Barely a day goes by that I don’t receive notes from readers asking how to discuss emotional issues rationally; politics in particular. One of the first tools I suggest it to ask questions. Don’t ask hostile questions; just honest, thoughtfully provocative ones. And always acknowledge the other person’s perspective first. If you don’t, then his or her adrenaline/issues will kick in too, and you’ll potentially have a mess on your hands.
Here’s an example: “I know you strongly believe that’s the right way to do it. I have some different thoughts. Would you like to hear them?” End with a question. It’s different from, “I don’t agree” which might be perfectly fine – and might be your best option, but asking the question is usually better. By asking a question, you put the person in the position of accountability. You might soften it by acknowledging his or her point-of-view first. And then really listen to the answer. If you’re already convinced you’re correct and nothing he or she says will change your mind, then look for what you believe or know to be mistaken assumptions in their answer.
Unfortunately, we often deal with people who don’t seem rational, or at least not receptive to changing their minds. When you believe or know that to be the case, your own adrenaline level might increase. Questions are effective in this kind of situation too. “Why do you think that? What evidence do you see for that? I found this contrary evidence; what do you think of that?” Doesn’t it make you feel calmer to put the accountability back on the other side? Though all this can be effective, reconsider the need for to change other people’s minds. If a person is not open to persuasion, or if your reasoning does not convince them, are you at peace with that? Why or why not? This is something to explore when you’re NOT in the heat of an adrenaline-pushing situation.
The more you are at peace with the fact that you will not change some people’s minds and that it’s actually not necessary for you to do so, the more serene and calm you’ll be when you confront mistaken or irrational people. “Oh, well. That’s how this person needs to look at it. Not my problem.”
When people fight about politics, they’re really trying to discuss philosophy. Most of our candidates are not very philosophical, so things tend to get personal. Yet philosophy is what really matters. It refers to ethics, and ethics is the subject most relevant to politics. That’s when I go back to questions. If someone wishes to fight about who should be president, for example, I would give myself the option to shift discussion to what the purpose of government should be. If the person says something like, “There should – or shouldn’t – be a social safety net. You can’t let people go without government benefits,” then I might ask, “Why do you say that?
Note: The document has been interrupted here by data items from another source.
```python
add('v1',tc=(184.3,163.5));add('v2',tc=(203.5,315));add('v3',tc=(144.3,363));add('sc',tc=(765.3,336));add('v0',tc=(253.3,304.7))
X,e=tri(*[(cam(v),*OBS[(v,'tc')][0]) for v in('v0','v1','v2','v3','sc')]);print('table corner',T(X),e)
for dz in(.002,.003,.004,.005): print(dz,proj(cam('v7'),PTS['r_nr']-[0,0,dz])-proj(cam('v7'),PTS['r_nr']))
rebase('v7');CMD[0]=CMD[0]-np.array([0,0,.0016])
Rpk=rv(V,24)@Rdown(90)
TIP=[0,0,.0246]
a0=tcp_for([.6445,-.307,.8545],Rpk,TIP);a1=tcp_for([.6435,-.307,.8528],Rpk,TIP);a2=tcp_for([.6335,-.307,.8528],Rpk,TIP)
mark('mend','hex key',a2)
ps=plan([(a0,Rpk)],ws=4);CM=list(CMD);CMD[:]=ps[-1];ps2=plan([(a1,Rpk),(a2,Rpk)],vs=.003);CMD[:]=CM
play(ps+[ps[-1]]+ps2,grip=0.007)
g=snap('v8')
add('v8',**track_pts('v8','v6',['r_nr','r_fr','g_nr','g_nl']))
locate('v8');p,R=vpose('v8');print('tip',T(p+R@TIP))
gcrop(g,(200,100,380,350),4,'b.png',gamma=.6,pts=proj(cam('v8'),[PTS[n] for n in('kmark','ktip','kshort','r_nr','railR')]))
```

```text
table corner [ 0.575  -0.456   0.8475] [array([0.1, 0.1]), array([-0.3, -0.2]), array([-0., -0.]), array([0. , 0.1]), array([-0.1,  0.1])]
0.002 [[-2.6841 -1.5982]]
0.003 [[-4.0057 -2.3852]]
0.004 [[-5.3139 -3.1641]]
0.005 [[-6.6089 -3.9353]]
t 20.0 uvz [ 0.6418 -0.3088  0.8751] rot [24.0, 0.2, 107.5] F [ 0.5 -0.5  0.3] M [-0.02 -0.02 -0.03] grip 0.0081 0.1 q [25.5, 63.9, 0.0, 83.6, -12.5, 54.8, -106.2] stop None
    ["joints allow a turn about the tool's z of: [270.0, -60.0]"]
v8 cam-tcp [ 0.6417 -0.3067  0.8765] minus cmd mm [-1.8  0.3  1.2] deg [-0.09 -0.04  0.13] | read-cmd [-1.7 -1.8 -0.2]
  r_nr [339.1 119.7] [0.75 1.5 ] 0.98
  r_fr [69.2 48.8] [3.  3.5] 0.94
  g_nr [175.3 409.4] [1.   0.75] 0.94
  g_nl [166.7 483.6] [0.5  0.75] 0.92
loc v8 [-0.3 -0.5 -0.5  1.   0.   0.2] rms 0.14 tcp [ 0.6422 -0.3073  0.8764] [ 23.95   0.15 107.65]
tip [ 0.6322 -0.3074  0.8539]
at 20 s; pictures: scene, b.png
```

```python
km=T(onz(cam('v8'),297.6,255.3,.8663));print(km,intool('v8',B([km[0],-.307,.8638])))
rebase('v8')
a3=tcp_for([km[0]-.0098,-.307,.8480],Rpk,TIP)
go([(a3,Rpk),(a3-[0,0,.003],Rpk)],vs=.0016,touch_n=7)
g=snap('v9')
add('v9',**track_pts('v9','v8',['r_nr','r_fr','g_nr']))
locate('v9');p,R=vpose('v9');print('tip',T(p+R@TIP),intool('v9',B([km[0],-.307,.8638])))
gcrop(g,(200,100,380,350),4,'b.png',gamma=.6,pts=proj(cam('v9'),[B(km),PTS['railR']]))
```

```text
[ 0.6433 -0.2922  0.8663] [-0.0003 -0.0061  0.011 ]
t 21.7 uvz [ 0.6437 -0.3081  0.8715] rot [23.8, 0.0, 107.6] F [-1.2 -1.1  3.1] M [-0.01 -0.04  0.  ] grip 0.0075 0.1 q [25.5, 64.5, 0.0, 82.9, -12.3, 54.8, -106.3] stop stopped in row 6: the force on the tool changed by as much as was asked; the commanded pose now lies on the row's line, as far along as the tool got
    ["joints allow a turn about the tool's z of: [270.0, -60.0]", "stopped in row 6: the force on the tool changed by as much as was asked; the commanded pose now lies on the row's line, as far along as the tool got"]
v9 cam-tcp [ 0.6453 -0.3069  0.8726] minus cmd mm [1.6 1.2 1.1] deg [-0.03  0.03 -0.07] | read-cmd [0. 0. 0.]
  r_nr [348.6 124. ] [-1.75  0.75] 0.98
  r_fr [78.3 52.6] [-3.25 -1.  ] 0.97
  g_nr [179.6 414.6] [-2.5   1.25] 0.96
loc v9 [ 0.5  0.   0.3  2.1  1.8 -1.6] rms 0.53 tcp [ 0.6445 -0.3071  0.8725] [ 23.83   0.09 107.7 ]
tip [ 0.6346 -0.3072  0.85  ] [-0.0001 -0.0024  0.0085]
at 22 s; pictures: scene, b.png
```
Why is that so?” Or if they say, “Taxes should – or should not – be higher,” or, “We should – or should not – embrace Islam, not build up the military.” No matter what side you take, allow the other person to defend his or her case.
A person making a claim should be obliged to prove that claim. Put them on the defensive, not through hostility but through reason. And if they become hostile, just withdraw from the conversation, serene in the knowledge it’s a waste of time. Keep in mind that when a person becomes hostile, he or she really is saying: “I don’t have an answer to your points and it makes me really, really mad.” I offer this suggestion not just with ethical or political arguments, but for anything. And the tool at work here, once again, is planning your strategy ahead of time and giving yourself options.
What most of us are after is serenity. And the epitome of serenity is a person who is able to stay calm even when another is irate or upset. So plan your conversational strategies ahead of time, and always ask questions.